6. Marked proneness to blame others or to offer plausible rationalizations for the behavior bringing the subject into conflict.

7. Persistent irritability.

This paper, “Dangerous severe personality disorder”, from Advances in Psychiatric Treatment touches on some of the issues of managing people with dissocial personality disorders, and the tensions between the psychiatric and criminal justice systems in the UK:

Culpability and personality disorders

Hare stated that psychopaths know the rules of the game, i.e. right from wrong, and should not be dealt with as though they are ill (Hare et al, 1999). A report for the Department of Health & Home Office (1994), on the other hand, argued that those suffering from psychopathic disorder are unaware that their actions are wrong and therefore should not be blamed for them. Such debate dates back well over 100 years and has led to the creation of a series of categories: moral imbecility (Mental Deficiency Act 1913), moral defect (Mental Deficiency Act 1927) and psychopathic disorder (Mental Health Acts 1959 and 1983).

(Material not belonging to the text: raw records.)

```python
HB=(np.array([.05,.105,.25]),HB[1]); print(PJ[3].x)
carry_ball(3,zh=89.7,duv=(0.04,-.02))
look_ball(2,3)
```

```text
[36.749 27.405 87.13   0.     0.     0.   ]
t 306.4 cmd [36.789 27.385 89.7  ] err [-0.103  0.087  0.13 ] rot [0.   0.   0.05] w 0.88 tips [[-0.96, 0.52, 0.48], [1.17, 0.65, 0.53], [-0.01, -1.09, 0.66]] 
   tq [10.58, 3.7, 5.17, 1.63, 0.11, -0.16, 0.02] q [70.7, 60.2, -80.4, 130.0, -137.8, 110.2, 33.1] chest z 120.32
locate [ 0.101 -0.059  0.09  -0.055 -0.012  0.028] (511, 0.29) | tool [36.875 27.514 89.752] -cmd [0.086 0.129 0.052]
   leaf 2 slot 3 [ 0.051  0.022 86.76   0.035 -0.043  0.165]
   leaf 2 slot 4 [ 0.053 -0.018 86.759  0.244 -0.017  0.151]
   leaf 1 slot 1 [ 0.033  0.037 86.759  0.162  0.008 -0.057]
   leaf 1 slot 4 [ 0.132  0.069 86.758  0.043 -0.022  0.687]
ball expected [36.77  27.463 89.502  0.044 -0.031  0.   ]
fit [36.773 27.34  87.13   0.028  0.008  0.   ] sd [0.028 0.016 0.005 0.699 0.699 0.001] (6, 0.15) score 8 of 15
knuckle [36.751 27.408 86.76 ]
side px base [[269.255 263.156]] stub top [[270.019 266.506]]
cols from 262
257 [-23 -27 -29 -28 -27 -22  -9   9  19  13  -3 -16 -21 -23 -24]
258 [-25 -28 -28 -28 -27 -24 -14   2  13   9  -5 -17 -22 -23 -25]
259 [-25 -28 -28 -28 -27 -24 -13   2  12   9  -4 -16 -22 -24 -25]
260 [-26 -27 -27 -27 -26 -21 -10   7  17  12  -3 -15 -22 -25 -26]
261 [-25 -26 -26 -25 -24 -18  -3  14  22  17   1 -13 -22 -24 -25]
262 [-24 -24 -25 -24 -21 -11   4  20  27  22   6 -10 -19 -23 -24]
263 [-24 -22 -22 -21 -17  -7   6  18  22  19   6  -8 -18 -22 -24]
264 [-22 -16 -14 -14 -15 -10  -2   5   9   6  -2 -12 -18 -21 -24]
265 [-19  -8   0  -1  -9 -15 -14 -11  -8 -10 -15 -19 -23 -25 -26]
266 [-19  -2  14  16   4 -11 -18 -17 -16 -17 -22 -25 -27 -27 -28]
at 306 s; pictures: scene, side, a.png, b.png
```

Treatability and personality disorders

Ambivalence towards patients diagnosed with personality disorder is well recognised among psychiatrists (Lewis & Appleby, 1988). Non-engagement with these patients on the grounds of the treatability clause within the Mental Health Act 1983 has been commonplace. Such selection for admission of only those deemed to be treatable re-enforces the impression voiced by Jack Straw that psychiatrists are ‘writing off’ the remainder (Straw, 1999). Gunn (2000) commented that it is unfortunate that when psychiatrists reject such individuals, they often become the responsibility of the criminal justice system, which is ill-equipped to help them.

Whether you agree that dissocial personality disorder is a matter of “inherent constitution” or not, it should be fairly plain to everyone that putting a man with definite or possible dissocial PD in charge of unconscious women with a sharp knife in his hand is morally equivalent to letting him loose in a school with an automatic weapon – the only difference being he is less likely to get caught, thanks to women’s socialisation to shame themselves into silence. Did the Medical Board know his diagnosis and/or differential diagnosis? Did it include DPD? If it was a related or a poorly defined diagnosis, what steps were taken to investigate the issue and exclude DPD?